House Bills 6016 and 6017 as enacted
Public Acts 534 and 567 of 2018
Sponsor: Rep. Edward J. Canfield, D.O.
House Bill 6018 as enacted
Public Act 535 of 2018
Sponsor: Rep. Hank Vaupel
House Bill 6019 as enacted
Public Act 536 of 2018
Sponsor: Rep. Abdullah Hammoud
House Bills 6020 and 6021 as enacted
Public Acts 537 and 587 of 2018
Sponsor: Rep. Jon Hoadley
House Bill 6022 as enacted
Public Act 538 of 2018
Sponsor: Rep. John Bizon, M.D.
House Bill 6023 as enacted
Public Act 539 of 2018
Sponsor: Rep. Kevin Hertel
House Committee: Health Policy
Senate Committee: Health Policy
Complete to 2-12-19
BRIEF SUMMARY: House Bills 6016 to 6020, 6022, and 6023 would amend various sections of the Public Health Code to update the terminology and applicable testing and reporting for those infected with HIV. House Bill 6021 would make a complementary change to the sentencing guidelines chapter of the Code of Criminal Procedure. The bill package was requested by the Division of HIV and STD Programs within the Michigan Department of Health and Human Services (DHHS). The bills take effect March 28, 2019.

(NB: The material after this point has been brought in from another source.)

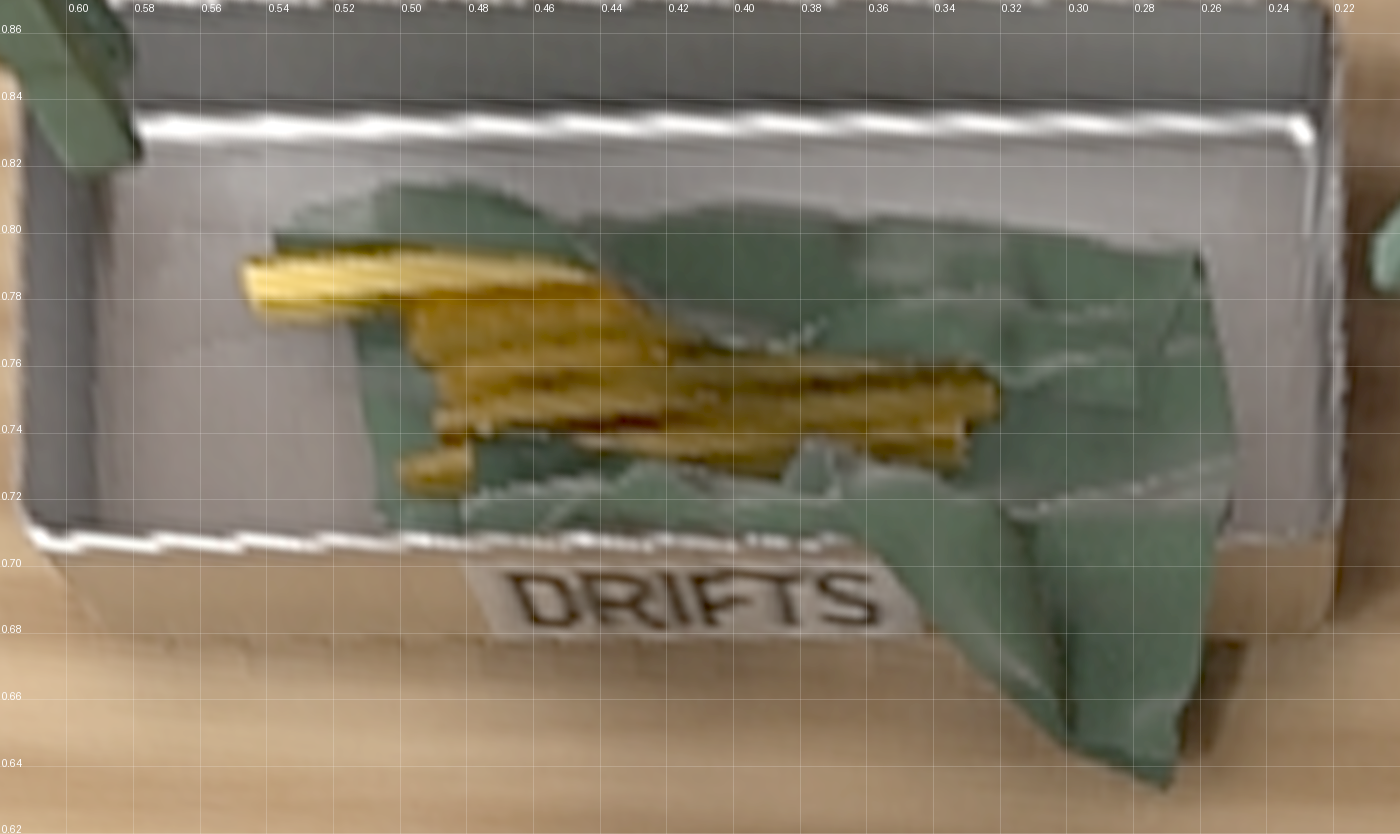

FISCAL IMPACT: The bills may provide minor savings for DHHS and local public health departments resulting from the reduction of statutory directives regarding pretest information, data retention, and reporting requirements. (See Fiscal Information, below, for further discussion.)
THE APPARENT PROBLEM:
According to committee testimony, several of the laws amended were passed when there was no effective treatment for HIV and when fear of and discrimination against HIV-infected individuals were widespread. With the passage of time, increased knowledge of sexually transmitted infections, and treatments that make HIV a chronic condition, some feel that Michigan’s laws should be updated accordingly. This bill package represents a step in that direction.
THE CONTENT OF THE BILLS:
House Bill 6016 would amend the definition of HIV infection or HIV infected in the Public Health Code to mean the status of an individual who is infected with HIV, as evidenced by any of the following:
· An HIV test, or a combination of tests, that is considered a confirmatory diagnostic test according to prevailing medical technology and algorithms or guidance from the federal Centers for Disease Control and Prevention (CDC).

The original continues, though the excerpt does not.